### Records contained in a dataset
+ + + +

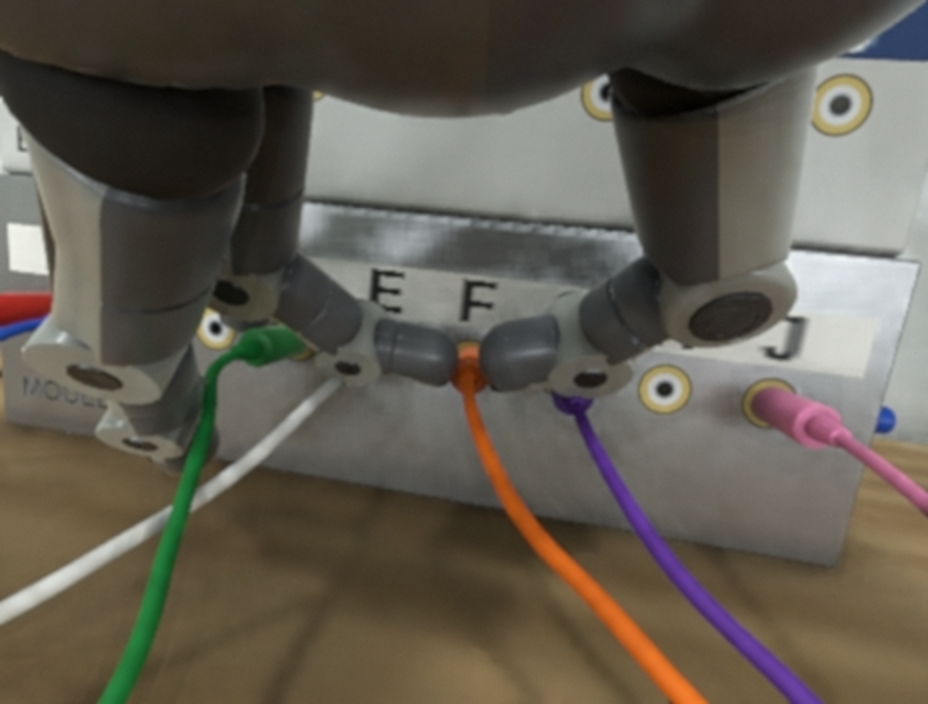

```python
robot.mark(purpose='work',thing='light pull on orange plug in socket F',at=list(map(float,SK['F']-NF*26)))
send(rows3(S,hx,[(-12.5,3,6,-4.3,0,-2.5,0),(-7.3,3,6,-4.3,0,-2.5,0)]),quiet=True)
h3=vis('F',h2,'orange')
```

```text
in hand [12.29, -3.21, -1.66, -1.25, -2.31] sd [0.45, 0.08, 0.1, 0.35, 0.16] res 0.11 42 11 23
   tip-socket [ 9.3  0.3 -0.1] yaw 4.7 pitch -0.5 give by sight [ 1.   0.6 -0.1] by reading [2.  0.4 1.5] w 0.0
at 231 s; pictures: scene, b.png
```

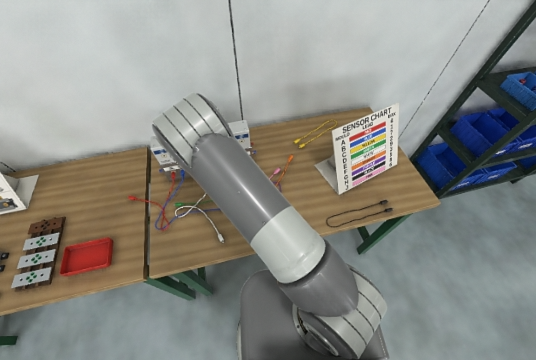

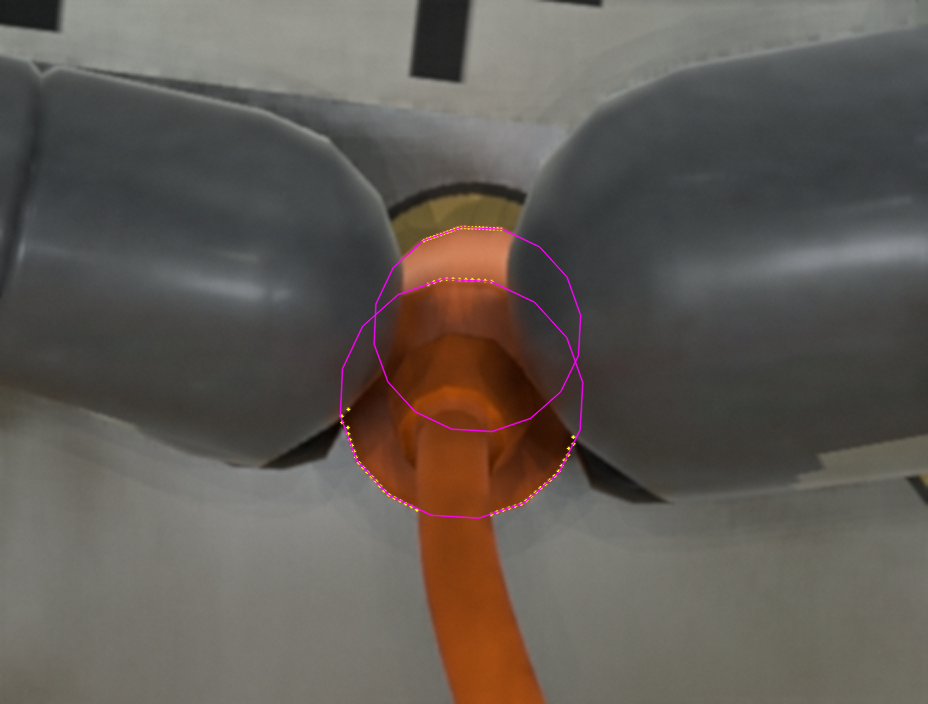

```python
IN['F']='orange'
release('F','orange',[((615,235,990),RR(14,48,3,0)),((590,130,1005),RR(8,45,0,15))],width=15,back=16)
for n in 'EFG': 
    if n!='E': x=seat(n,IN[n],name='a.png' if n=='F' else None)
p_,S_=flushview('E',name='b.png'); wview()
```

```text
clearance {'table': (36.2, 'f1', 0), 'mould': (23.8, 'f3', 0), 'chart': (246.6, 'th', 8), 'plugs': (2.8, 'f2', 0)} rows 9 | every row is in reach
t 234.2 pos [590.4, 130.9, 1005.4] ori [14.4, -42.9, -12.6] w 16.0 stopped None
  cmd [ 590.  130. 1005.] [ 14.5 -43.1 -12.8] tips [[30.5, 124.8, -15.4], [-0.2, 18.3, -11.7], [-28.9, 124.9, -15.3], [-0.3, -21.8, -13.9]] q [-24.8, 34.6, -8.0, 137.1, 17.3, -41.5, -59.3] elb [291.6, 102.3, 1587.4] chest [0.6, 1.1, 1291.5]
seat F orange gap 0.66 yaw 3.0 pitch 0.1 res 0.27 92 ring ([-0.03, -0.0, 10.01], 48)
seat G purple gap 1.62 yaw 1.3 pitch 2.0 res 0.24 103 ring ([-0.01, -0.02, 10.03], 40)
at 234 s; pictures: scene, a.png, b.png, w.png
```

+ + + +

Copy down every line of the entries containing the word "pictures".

at 231 s; pictures: scene, b.png
at 234 s; pictures: scene, a.png, b.png, w.png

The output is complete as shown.